人だ、少女が一人で倒れている。何かから逃げてきたのか、意識が朦朧で腹部から血が滴っている。魔物に襲われでもしたのだろうか。
「この近くに迷宮があるのか……? 最近多いよな……」
金色の髪で後ろに三つ編みを作っている。鎧を見るからにアストナークの騎士団であるのは間違いないだろう。
救急箱から包帯を取り出そうとした瞬間、結界の中へと魔物が飛び込んでくる。
頭部に靡く刀身を備えている狼型の魔物、ブレードウルフの群れがこちら目掛けて突き進んでくる。

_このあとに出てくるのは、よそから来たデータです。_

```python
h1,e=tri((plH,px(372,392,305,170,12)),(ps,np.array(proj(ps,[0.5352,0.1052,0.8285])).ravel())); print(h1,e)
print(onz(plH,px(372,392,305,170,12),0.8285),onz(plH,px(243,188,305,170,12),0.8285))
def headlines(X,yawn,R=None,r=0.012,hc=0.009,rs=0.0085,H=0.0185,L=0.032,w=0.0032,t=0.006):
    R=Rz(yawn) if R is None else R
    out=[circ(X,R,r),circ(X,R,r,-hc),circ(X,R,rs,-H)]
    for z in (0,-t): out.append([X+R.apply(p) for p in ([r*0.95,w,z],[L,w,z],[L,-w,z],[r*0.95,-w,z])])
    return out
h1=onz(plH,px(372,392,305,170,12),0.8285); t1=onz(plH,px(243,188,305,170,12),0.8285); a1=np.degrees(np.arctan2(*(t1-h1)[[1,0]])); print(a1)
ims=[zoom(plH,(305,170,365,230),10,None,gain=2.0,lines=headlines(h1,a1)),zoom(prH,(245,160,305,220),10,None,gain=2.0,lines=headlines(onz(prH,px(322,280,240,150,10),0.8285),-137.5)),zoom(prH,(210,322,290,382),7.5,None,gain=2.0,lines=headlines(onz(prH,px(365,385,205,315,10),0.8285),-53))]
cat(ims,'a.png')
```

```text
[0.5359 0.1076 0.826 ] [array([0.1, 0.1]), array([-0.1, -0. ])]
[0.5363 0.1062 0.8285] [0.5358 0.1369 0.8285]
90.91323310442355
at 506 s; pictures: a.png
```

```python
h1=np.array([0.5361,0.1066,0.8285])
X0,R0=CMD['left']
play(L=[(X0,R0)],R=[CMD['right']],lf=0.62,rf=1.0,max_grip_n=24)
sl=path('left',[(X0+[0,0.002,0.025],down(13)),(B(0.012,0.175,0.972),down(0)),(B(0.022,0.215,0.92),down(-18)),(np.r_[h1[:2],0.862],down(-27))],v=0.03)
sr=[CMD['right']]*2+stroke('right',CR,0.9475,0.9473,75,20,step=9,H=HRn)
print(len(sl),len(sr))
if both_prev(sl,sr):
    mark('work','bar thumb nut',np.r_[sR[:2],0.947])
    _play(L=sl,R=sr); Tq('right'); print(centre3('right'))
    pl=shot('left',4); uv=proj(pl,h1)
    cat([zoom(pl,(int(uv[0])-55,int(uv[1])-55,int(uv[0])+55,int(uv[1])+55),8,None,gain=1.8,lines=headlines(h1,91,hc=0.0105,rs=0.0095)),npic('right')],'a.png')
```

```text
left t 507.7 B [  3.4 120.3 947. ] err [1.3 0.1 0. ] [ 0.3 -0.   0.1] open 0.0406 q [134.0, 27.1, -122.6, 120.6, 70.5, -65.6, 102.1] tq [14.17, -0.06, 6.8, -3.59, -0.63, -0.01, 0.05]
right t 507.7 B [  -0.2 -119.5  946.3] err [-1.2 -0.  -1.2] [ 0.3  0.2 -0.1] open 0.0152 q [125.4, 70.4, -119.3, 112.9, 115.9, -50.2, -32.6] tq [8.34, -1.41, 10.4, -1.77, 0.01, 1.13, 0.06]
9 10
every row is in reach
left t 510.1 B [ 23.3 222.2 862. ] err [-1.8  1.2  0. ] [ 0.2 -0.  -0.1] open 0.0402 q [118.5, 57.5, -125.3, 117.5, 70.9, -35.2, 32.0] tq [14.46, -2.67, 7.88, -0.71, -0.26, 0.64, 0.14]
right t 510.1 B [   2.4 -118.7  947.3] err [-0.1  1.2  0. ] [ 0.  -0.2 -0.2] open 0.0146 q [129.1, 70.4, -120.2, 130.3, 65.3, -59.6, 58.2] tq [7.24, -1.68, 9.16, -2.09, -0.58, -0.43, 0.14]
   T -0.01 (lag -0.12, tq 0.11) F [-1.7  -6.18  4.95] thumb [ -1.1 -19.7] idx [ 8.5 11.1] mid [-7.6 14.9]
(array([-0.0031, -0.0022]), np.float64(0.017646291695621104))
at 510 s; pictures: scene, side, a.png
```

この子の腹部の傷を見るに、犯人は奴らで間違いないらしい。
「まったく……人手不足らしいな」
合計六体を検知し、肉体と命を分断する。無傷のまま探知内で地面を滑るのを確認し、少女の方へと歩いていく。
「はっ……はッ……! うぅ……」
傷は浅い様だ。ここまで走って逃げてきたから酸欠になっている。腹の傷を消毒し、包帯をきつく巻く。
「うっ……あ、貴方は……?」
「喋らない方がいいぞ、ゆっくりと息をしろ。ほら、楽な姿勢になって」
徐々に顔色が良くなっていき、呼吸も安定し始める。まだ幼く、レオナと同じぐらいだろうかと思案していると少女から手を握られる。
「……私は……助かったのですか?」
さて、これからどうするか。一度家で休ませるのが良いだろうか。思案をしていると、魔物の更に奥の方から数人の人間が結界内部へと侵入してくる。
「『ライト・ベール』」
少女の手を振り解き、光の屈折魔法により姿を消す。一度だけ魔物の元で止まった人間達がこちらの方へと駆け寄ってくる。
どうやら同じ騎士団の仲間らしく、慌てて少女の介抱を始めたのが見える。
ならば後は彼らに任せよう。俺は誰にも感知されない様にひっそりとその場を離れた。